Author: William Henry Jackson
Softcover
Book description
Though frequently overshadowed by Merriweather Lewis and William Clark, Jedediah Strong Smith's achievements were equally compelling. During his eight years in the West, Jedediah Smith discovered South Pass- the gateway to Oregon. He was the first man to reach California by traveling overland from the American Frontier, the first to cross the Sierra Nevada, the first to travel the length and breadth of the Great Basin, and the first to reach Oregon by exploring up the coast from California. He explored more of the Far West than any man of his time- from the Missouri River to the Pacific Ocean- from Canada to the Gulf of California.
Jedediah Smith survived the three worst disasters of the American fur trade: the Arikara defeat of 1823, the Mojave massacre of 1827, and the Umpqua massacre of 1828, in which no less than forty men fell around him- only to die a lonely death at the hands of the Comanche on the trail to Santa Fe at the age of 32.

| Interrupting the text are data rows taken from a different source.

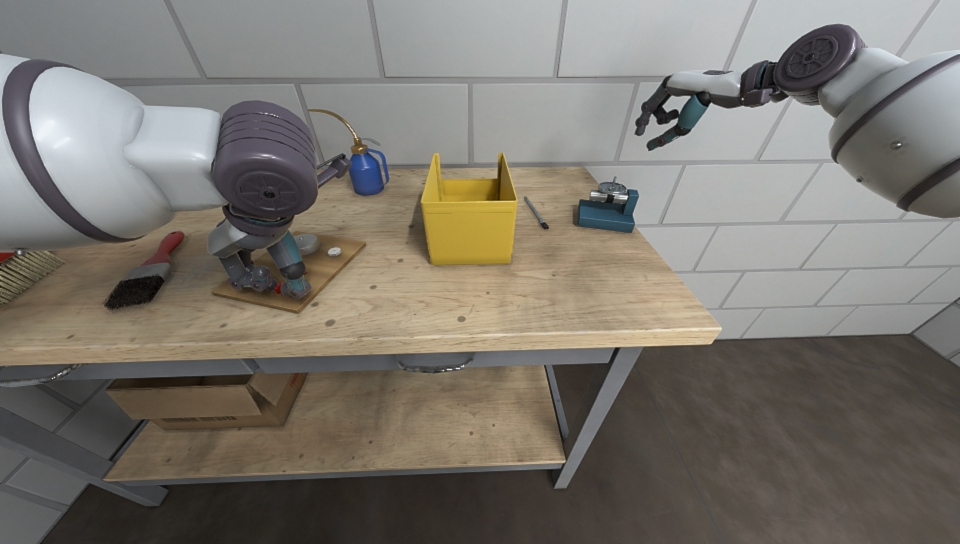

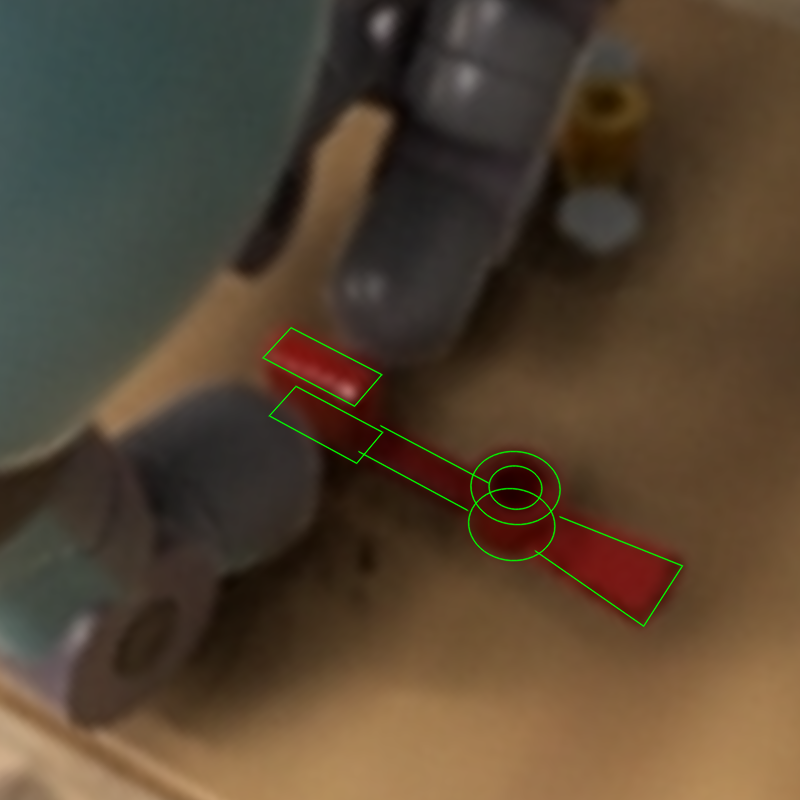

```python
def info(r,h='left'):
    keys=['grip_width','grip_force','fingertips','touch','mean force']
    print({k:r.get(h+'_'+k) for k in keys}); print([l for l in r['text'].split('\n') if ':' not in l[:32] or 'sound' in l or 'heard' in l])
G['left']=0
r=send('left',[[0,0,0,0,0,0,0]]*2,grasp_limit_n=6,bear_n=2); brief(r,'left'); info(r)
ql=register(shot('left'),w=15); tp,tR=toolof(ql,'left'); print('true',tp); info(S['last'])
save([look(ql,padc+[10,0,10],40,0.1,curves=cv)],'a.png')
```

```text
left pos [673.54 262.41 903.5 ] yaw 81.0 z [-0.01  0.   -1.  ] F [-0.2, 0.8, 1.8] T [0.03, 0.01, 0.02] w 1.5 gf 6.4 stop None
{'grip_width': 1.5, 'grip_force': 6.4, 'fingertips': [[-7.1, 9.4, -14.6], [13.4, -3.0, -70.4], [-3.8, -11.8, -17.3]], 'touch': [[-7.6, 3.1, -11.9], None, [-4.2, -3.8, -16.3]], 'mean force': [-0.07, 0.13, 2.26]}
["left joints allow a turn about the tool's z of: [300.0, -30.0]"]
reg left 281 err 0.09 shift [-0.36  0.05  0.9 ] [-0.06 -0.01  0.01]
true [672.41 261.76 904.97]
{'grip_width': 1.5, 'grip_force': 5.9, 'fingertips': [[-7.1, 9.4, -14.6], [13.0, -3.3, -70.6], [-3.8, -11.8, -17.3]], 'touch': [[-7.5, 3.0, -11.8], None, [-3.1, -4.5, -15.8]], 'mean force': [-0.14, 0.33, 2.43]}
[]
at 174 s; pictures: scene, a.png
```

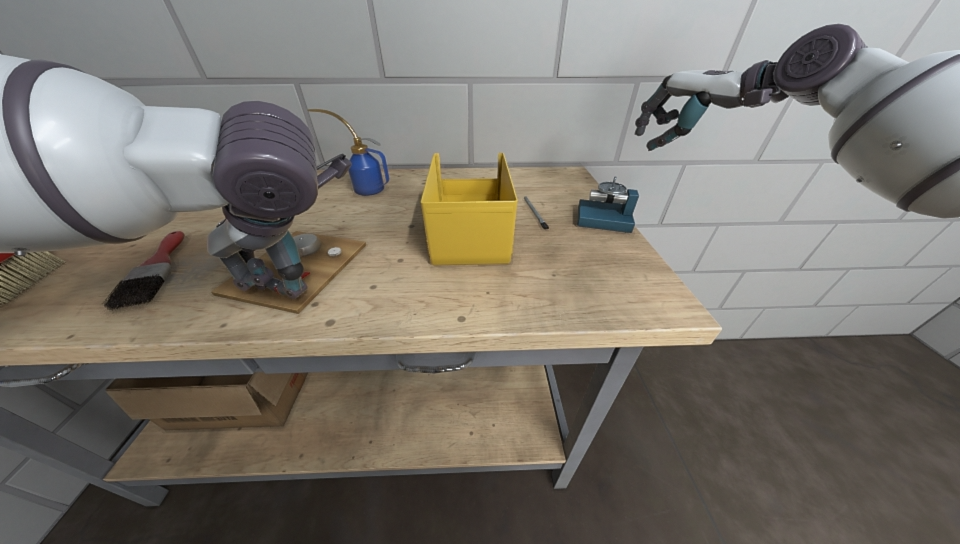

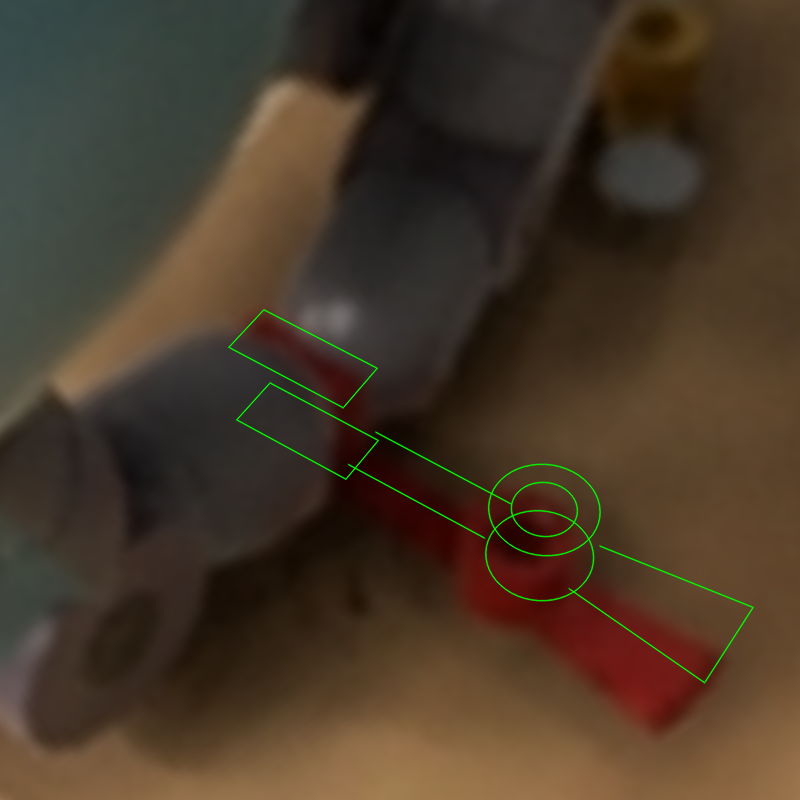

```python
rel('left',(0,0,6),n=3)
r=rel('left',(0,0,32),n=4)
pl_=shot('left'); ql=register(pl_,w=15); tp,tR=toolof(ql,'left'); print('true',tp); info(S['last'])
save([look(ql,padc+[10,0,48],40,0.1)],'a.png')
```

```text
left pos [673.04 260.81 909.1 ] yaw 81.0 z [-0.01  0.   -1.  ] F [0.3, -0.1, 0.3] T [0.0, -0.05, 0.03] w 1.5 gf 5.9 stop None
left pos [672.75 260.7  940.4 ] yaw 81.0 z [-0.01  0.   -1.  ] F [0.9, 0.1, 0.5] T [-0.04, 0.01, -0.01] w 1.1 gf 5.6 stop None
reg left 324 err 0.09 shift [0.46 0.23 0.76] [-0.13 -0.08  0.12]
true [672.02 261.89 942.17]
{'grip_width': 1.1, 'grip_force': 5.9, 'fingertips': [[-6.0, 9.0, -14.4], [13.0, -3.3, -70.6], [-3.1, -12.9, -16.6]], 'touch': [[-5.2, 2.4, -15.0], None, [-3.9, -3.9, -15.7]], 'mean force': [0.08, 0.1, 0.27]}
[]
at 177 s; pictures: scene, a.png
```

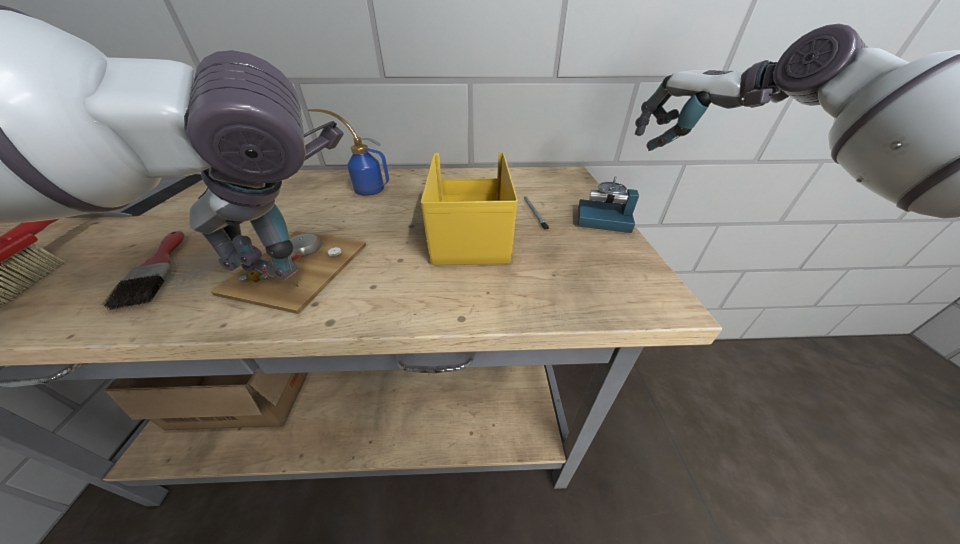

Having packed such a staggering amount of achievement into the years between his twenty-third and thirty-third, Jedediah Smith is an authentic American hero. In a strange aftermath, Jedediah Smith dead, has had to fight for survival in the American memory with the same tenacity he took to his struggle for physical survival in the Far West. For over one hundred years primary records of Jedediah Smith's exploits were thought to have died the same lonely death in the wilderness . Now the energy and passion which infused his life and work, overlooked for one hundred years, were finally brought to light for all to see.